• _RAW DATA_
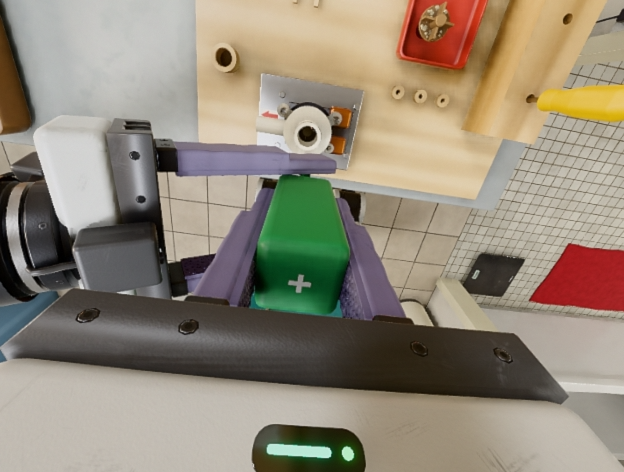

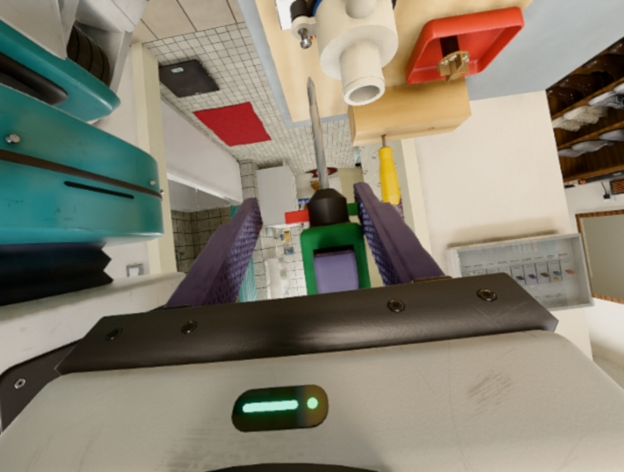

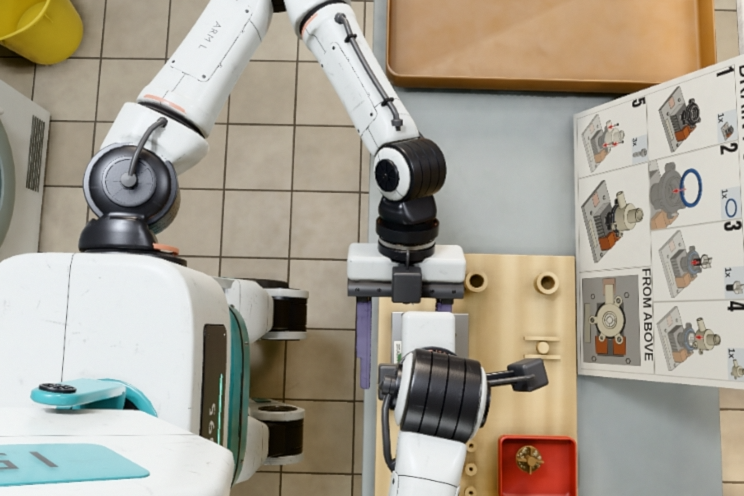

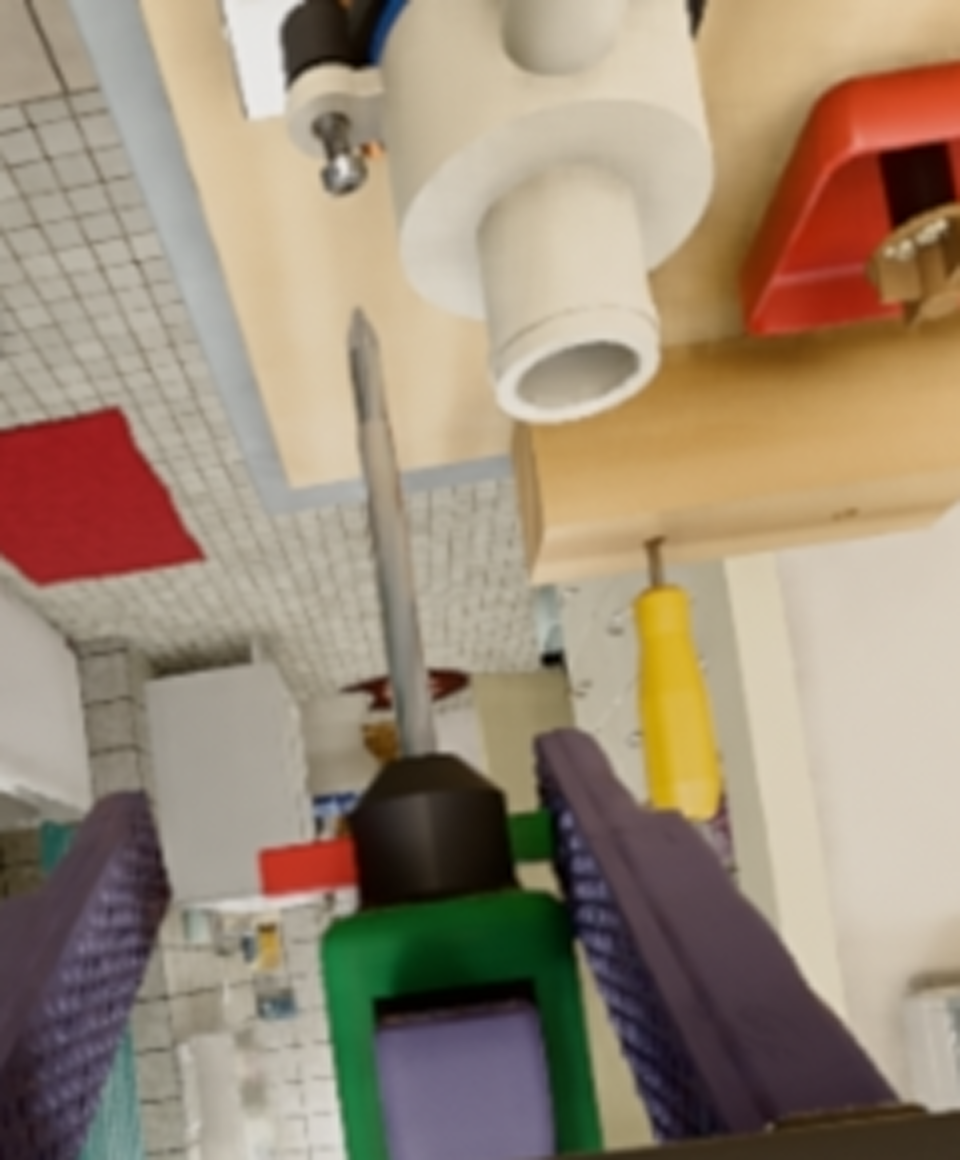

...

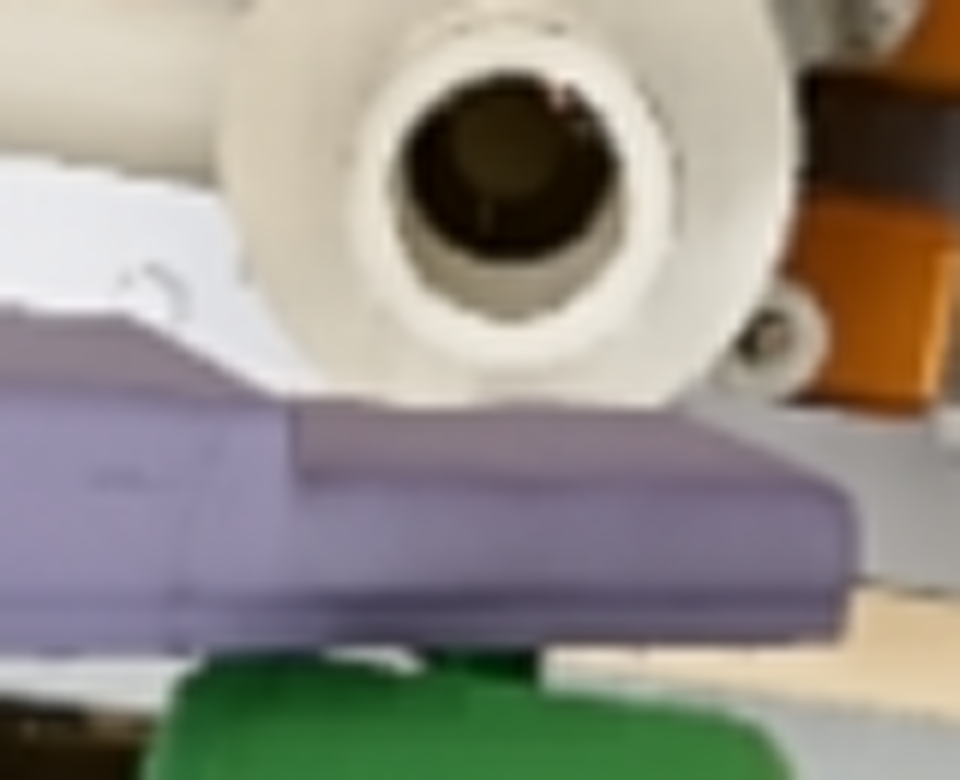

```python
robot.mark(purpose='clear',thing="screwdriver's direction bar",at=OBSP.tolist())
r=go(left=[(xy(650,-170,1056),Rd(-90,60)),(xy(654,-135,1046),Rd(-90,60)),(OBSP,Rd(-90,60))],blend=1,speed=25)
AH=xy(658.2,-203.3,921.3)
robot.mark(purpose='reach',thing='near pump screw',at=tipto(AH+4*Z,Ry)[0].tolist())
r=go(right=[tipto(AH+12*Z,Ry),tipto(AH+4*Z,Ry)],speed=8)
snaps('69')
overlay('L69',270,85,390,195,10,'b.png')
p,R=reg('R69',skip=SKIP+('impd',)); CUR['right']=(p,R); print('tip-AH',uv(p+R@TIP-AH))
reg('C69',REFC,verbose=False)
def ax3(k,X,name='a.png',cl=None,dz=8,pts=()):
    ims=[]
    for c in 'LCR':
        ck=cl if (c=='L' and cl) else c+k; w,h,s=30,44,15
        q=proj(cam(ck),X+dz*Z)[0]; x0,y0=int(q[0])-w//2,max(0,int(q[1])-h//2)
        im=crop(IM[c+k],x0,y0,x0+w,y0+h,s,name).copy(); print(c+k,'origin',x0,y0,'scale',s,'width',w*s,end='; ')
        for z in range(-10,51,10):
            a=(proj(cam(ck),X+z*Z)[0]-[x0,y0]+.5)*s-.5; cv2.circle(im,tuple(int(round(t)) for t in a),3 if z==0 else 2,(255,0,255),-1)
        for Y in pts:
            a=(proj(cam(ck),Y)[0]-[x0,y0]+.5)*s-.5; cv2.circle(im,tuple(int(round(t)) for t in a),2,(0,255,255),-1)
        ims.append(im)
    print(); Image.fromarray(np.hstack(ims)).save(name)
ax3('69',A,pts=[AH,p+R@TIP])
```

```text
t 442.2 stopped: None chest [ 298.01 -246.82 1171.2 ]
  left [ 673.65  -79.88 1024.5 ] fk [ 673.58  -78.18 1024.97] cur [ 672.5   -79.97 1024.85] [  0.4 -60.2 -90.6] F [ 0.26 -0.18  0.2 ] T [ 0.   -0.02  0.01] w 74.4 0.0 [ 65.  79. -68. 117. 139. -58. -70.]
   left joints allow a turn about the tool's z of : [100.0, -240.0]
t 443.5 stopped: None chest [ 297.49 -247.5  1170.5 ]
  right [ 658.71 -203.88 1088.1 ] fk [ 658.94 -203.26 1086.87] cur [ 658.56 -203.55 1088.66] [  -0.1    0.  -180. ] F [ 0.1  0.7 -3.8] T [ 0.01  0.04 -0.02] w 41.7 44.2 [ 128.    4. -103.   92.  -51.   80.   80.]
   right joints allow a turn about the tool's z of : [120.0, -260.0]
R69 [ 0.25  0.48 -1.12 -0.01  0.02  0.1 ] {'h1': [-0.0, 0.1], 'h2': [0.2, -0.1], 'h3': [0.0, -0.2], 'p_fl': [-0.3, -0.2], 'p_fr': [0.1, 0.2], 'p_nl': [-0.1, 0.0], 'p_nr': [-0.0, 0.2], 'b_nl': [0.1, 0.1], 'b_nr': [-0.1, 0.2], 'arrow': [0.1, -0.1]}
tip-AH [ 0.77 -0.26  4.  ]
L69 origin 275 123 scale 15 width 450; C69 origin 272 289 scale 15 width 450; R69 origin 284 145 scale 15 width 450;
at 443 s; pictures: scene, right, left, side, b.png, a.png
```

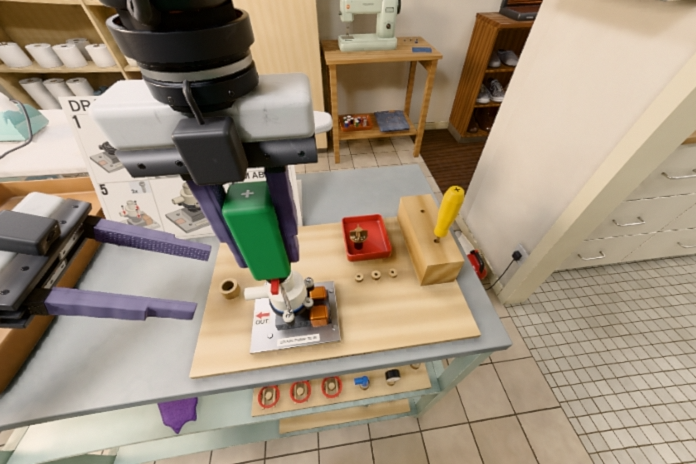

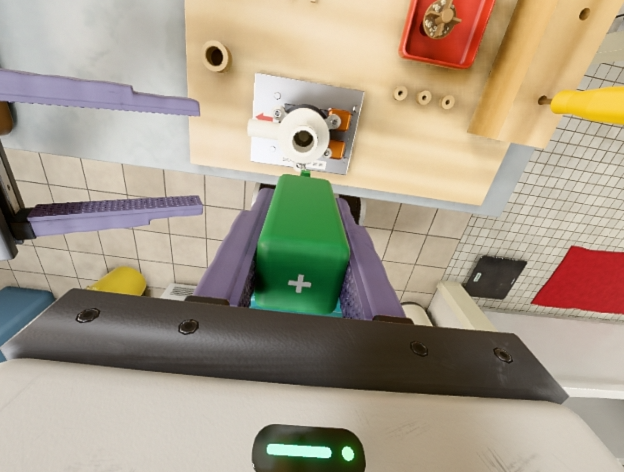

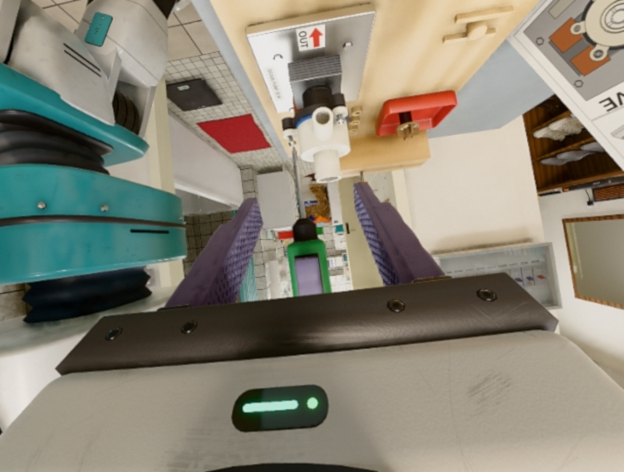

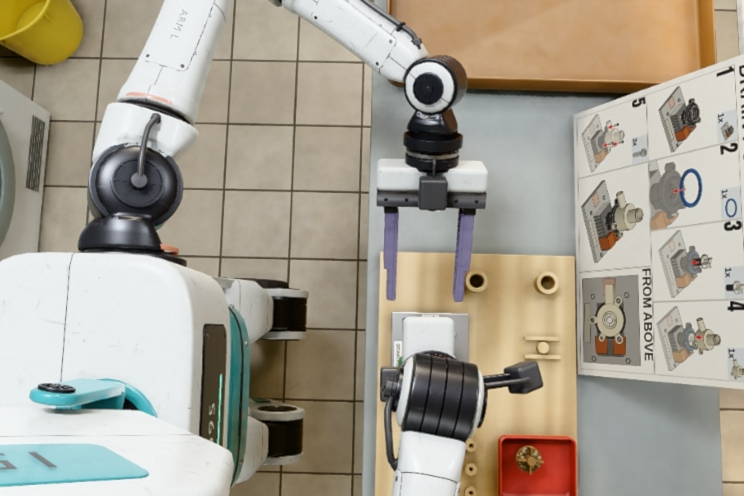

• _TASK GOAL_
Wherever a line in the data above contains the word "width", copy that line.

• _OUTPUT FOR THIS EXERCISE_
        im=crop(IM[c+k],x0,y0,x0+w,y0+h,s,name).copy(); print(c+k,'origin',x0,y0,'scale',s,'width',w*s,end='; ')
L69 origin 275 123 scale 15 width 450; C69 origin 272 289 scale 15 width 450; R69 origin 284 145 scale 15 width 450;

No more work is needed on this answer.